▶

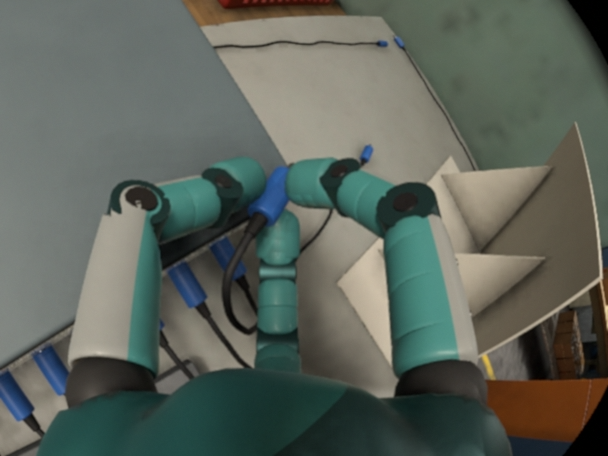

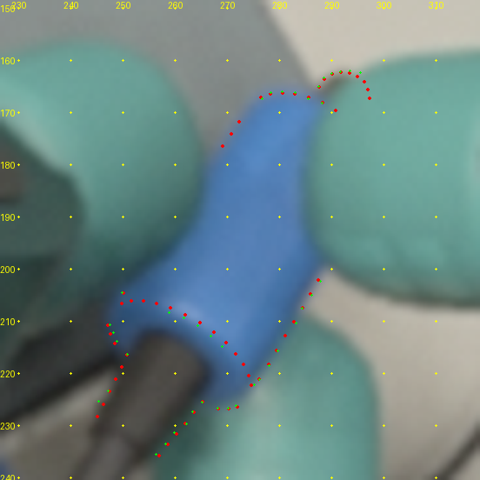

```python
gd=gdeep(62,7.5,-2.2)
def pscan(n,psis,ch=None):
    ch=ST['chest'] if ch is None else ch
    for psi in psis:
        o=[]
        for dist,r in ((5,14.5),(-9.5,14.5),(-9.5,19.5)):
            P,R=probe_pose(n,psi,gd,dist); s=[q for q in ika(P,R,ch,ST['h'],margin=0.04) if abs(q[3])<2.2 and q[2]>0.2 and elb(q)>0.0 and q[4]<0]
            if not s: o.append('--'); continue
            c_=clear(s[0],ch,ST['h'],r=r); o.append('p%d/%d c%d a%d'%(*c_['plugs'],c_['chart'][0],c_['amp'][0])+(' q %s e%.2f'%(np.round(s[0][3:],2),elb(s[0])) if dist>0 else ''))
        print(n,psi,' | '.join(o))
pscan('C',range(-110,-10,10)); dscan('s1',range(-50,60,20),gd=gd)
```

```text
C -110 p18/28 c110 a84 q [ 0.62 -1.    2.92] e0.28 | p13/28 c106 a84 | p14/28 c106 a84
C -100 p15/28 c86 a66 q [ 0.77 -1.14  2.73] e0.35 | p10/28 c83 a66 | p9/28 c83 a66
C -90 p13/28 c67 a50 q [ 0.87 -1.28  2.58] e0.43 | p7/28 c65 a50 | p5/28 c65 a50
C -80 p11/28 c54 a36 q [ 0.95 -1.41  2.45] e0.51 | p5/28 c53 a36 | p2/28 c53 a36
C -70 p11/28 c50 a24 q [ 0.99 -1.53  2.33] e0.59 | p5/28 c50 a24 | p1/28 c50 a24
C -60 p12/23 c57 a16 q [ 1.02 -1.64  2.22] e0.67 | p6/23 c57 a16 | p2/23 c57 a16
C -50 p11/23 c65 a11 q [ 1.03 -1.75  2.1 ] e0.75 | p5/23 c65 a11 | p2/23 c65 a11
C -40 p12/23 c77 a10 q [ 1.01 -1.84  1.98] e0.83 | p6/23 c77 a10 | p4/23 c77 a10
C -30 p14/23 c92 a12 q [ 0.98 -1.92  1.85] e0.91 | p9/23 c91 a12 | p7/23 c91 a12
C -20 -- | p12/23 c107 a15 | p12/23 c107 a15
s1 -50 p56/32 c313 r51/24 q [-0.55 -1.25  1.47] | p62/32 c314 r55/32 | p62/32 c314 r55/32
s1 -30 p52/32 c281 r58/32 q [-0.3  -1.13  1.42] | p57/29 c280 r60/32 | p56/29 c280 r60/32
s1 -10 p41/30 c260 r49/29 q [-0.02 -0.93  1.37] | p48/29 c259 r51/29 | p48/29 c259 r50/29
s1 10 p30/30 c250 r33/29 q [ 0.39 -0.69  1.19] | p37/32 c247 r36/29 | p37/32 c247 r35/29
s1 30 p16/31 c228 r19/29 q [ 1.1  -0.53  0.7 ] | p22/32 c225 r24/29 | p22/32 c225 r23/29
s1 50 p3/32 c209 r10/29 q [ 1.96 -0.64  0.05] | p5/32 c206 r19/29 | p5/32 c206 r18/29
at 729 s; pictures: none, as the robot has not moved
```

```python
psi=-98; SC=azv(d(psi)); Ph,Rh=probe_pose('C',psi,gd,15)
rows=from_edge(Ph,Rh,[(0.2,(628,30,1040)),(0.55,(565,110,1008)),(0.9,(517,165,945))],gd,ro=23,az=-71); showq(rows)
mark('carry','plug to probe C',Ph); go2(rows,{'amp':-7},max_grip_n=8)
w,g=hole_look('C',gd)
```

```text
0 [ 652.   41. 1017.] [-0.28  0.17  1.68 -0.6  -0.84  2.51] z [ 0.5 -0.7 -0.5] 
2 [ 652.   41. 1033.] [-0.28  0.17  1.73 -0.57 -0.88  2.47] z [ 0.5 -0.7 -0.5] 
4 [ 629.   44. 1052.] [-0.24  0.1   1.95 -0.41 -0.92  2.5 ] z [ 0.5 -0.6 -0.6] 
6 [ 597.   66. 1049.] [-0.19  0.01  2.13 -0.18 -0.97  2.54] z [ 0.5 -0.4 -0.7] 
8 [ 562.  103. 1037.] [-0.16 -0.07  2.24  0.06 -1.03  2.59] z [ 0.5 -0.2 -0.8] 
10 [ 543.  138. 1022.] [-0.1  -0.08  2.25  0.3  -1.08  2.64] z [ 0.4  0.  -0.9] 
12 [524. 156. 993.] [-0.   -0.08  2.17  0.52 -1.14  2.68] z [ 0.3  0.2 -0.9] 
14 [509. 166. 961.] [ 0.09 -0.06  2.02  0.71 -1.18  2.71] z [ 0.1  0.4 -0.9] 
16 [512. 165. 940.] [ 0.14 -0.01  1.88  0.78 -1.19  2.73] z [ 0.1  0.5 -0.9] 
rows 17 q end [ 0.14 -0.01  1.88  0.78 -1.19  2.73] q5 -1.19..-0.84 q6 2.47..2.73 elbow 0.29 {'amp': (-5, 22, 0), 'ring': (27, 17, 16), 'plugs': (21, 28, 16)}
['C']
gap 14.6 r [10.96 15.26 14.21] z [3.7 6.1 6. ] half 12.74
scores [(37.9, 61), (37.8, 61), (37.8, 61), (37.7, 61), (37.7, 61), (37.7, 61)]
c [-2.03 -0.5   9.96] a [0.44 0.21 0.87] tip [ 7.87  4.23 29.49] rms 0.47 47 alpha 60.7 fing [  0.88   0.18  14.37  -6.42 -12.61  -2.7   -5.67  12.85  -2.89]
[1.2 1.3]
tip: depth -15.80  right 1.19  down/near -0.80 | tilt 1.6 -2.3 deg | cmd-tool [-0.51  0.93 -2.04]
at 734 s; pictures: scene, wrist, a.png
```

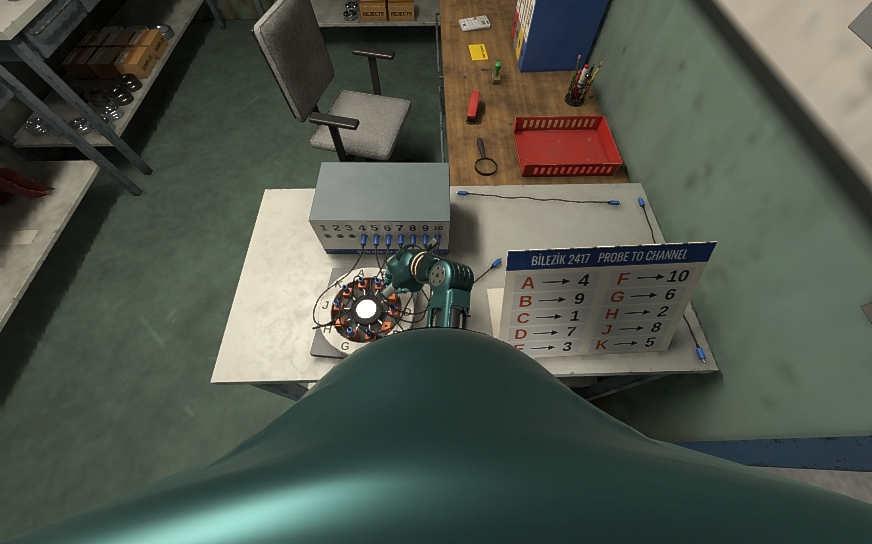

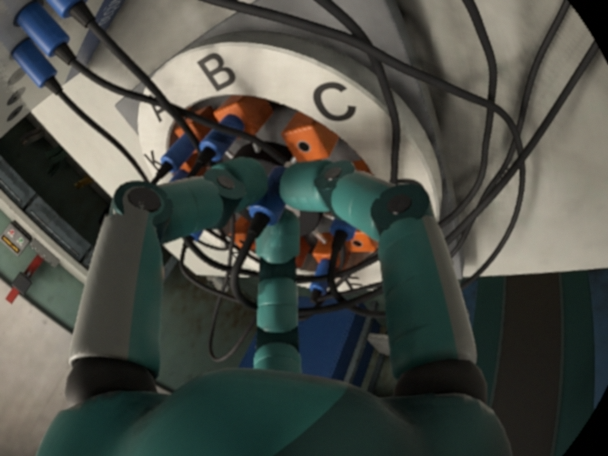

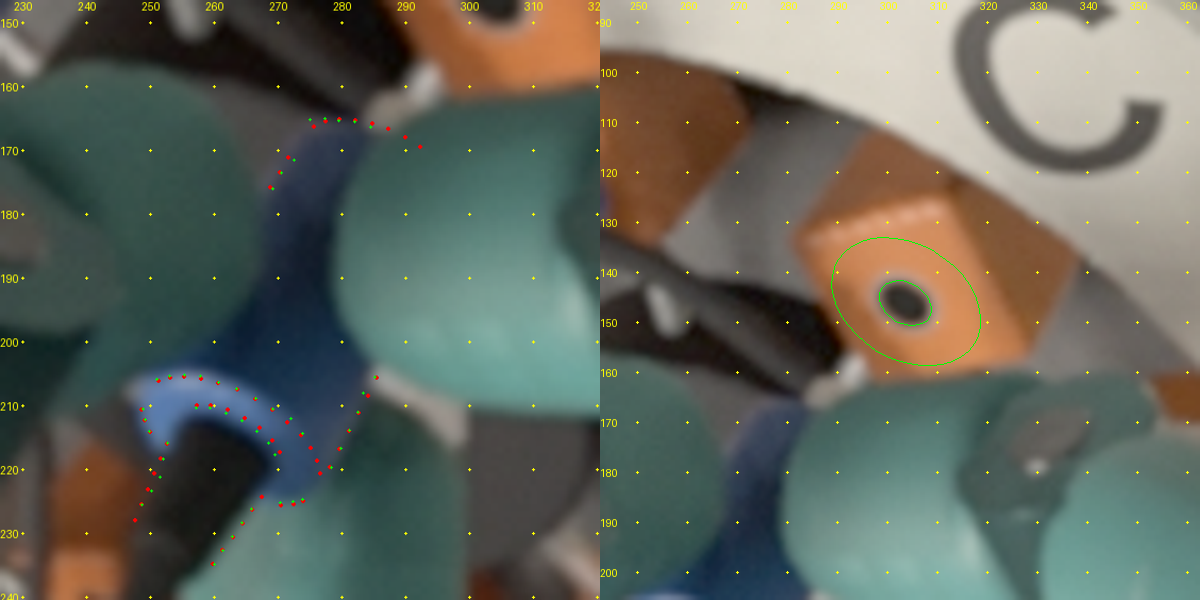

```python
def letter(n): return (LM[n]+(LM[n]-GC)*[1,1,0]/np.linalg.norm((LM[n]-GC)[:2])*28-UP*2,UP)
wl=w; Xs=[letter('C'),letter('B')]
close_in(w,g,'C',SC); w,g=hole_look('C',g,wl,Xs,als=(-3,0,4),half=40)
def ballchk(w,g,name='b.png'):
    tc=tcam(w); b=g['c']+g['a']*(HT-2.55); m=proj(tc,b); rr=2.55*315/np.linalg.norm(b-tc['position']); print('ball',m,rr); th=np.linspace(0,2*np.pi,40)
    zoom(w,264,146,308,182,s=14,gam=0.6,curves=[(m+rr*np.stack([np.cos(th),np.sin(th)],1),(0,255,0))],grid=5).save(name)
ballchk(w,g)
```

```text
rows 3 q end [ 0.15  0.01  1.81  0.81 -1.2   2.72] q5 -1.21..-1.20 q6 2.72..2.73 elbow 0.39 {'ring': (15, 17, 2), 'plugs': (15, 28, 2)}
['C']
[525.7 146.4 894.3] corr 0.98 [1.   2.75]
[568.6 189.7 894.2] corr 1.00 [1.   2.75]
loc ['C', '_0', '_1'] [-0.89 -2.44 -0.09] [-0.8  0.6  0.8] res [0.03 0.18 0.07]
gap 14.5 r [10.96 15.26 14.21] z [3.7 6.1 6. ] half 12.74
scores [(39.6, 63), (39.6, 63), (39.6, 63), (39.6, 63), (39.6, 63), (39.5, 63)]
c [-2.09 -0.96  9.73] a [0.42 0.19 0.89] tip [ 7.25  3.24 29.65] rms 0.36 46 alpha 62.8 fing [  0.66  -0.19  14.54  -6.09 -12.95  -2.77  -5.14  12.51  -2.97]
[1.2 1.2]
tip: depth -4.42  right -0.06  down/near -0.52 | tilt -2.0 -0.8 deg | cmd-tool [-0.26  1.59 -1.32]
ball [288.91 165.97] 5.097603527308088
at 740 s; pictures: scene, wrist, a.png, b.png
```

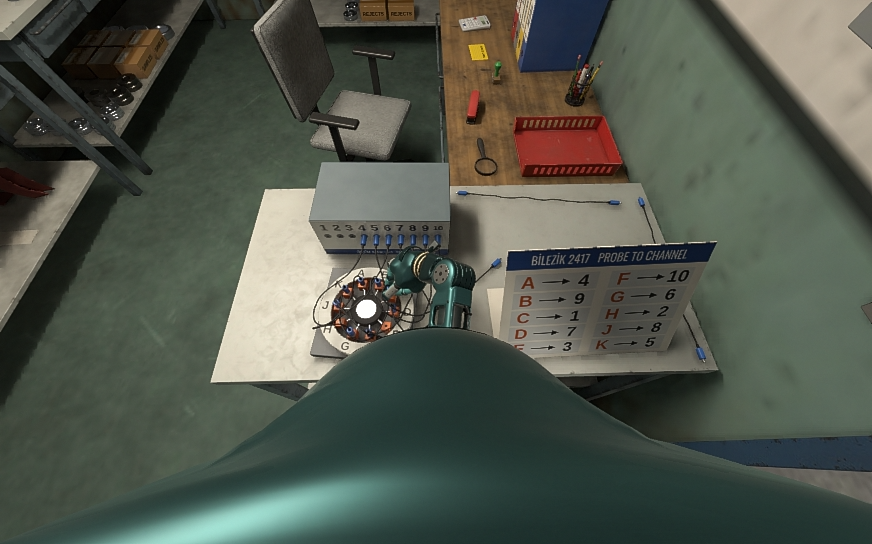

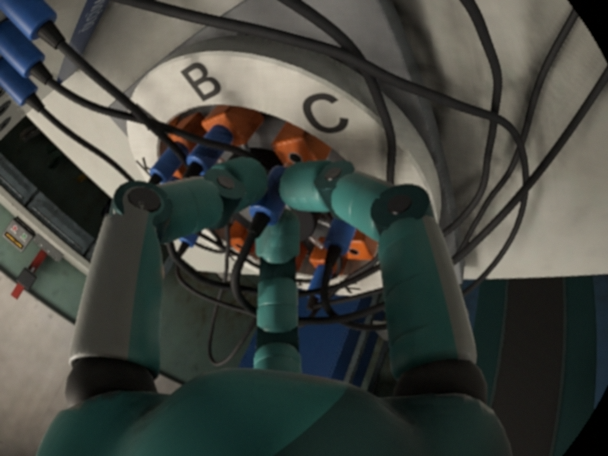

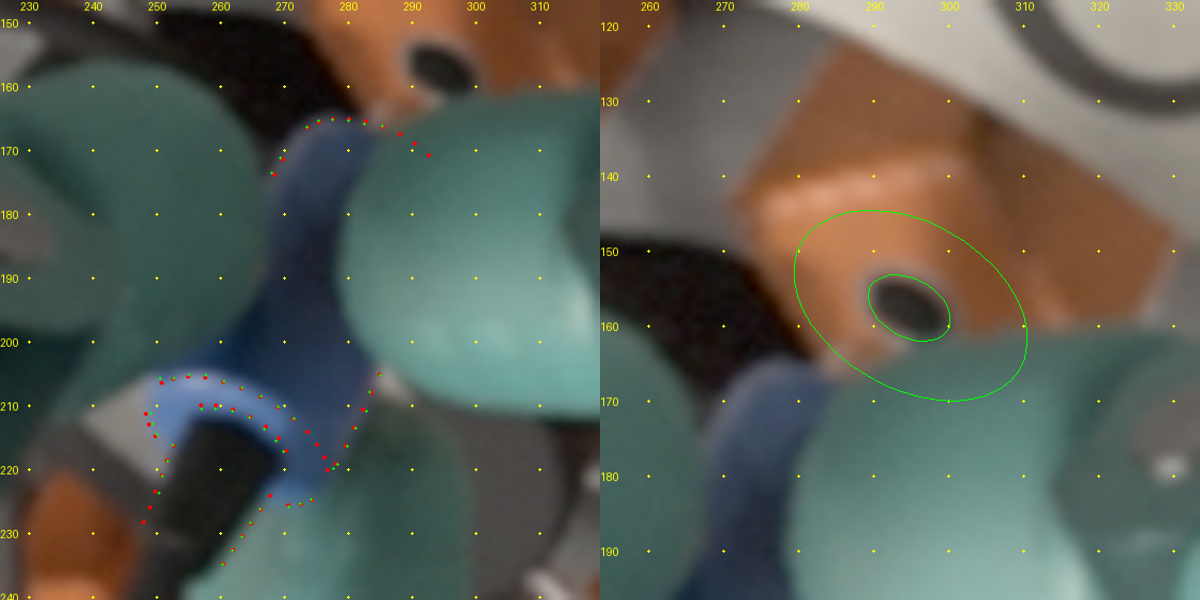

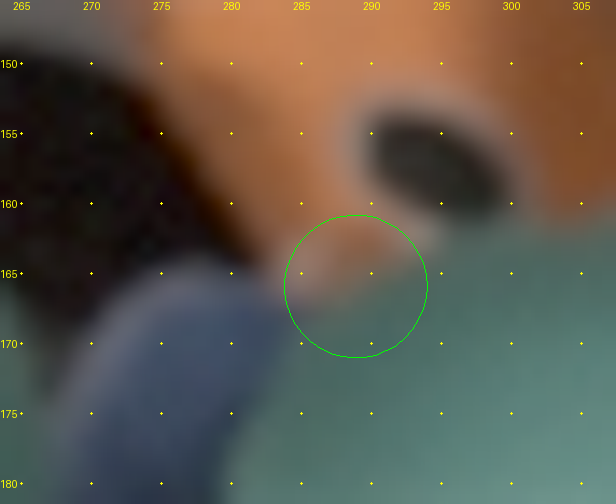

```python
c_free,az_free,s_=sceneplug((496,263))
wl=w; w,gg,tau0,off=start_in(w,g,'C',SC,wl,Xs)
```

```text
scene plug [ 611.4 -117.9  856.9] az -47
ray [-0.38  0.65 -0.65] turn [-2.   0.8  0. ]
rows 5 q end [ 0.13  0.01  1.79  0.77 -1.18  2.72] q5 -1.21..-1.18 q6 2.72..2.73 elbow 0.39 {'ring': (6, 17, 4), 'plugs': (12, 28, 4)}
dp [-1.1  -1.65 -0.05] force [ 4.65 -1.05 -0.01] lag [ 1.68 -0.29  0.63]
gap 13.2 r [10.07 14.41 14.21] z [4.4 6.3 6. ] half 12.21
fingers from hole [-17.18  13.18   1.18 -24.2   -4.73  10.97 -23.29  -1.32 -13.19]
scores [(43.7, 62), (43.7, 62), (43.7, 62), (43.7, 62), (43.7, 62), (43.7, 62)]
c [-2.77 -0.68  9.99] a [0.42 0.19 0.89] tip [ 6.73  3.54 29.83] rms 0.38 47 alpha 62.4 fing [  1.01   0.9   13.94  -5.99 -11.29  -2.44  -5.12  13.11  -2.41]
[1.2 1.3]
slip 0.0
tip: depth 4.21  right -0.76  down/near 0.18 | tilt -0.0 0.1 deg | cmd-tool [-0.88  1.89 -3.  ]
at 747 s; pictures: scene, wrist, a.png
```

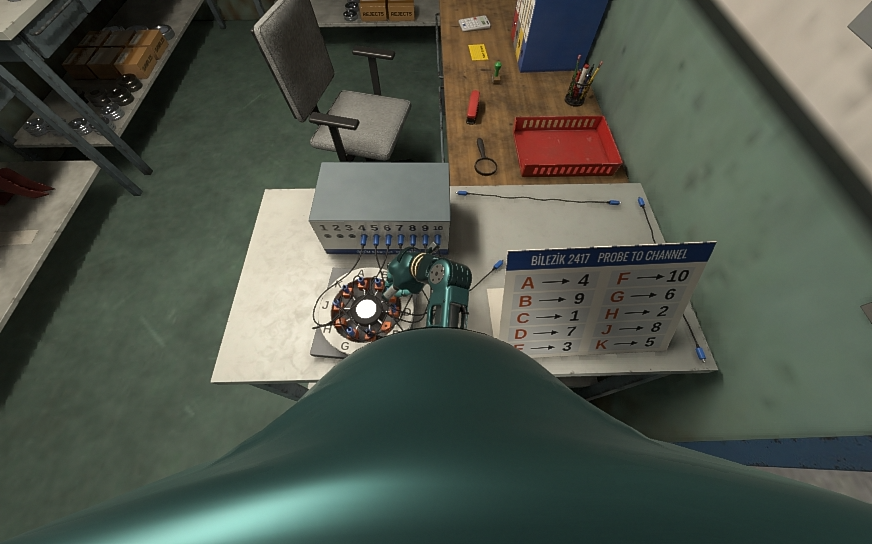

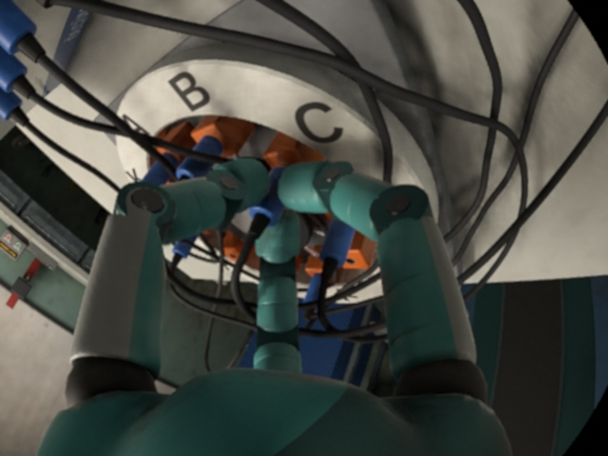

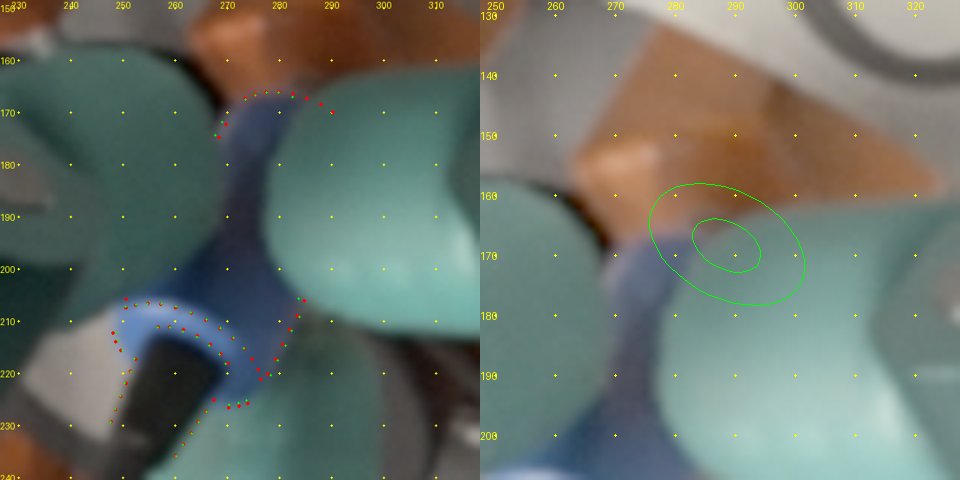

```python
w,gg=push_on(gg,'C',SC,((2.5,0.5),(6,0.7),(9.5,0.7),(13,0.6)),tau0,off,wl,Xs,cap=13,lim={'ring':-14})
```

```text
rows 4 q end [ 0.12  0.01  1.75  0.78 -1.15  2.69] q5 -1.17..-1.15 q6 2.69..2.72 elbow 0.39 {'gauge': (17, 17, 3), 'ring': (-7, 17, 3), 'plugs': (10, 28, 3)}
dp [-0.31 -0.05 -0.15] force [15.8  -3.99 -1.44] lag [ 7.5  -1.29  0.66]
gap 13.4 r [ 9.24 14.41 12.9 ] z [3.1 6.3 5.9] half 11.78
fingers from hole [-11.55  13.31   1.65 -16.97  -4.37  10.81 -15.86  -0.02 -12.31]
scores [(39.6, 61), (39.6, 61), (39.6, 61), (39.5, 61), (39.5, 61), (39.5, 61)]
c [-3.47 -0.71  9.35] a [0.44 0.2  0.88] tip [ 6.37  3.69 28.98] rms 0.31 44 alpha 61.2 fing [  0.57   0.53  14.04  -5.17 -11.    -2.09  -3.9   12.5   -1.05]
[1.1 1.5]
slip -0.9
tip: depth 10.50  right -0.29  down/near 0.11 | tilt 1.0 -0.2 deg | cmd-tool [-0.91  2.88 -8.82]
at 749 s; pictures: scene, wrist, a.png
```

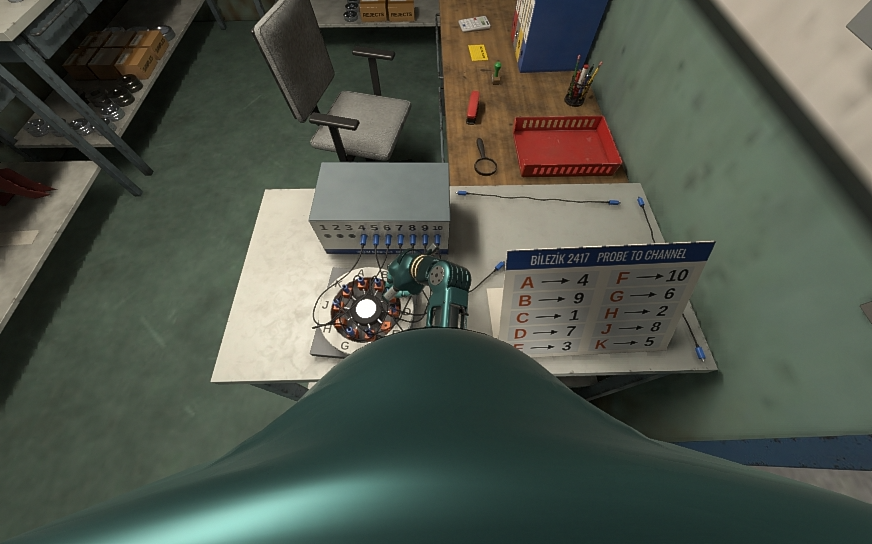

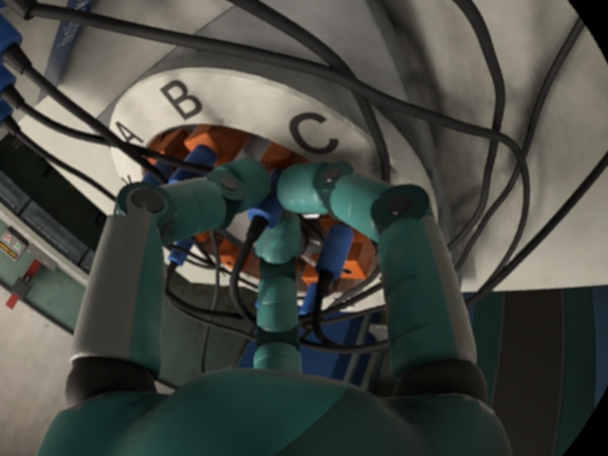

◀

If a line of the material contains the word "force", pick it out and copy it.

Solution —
dp [-1.1  -1.65 -0.05] force [ 4.65 -1.05 -0.01] lag [ 1.68 -0.29  0.63]
dp [-0.31 -0.05 -0.15] force [15.8  -3.99 -1.44] lag [ 7.5  -1.29  0.66]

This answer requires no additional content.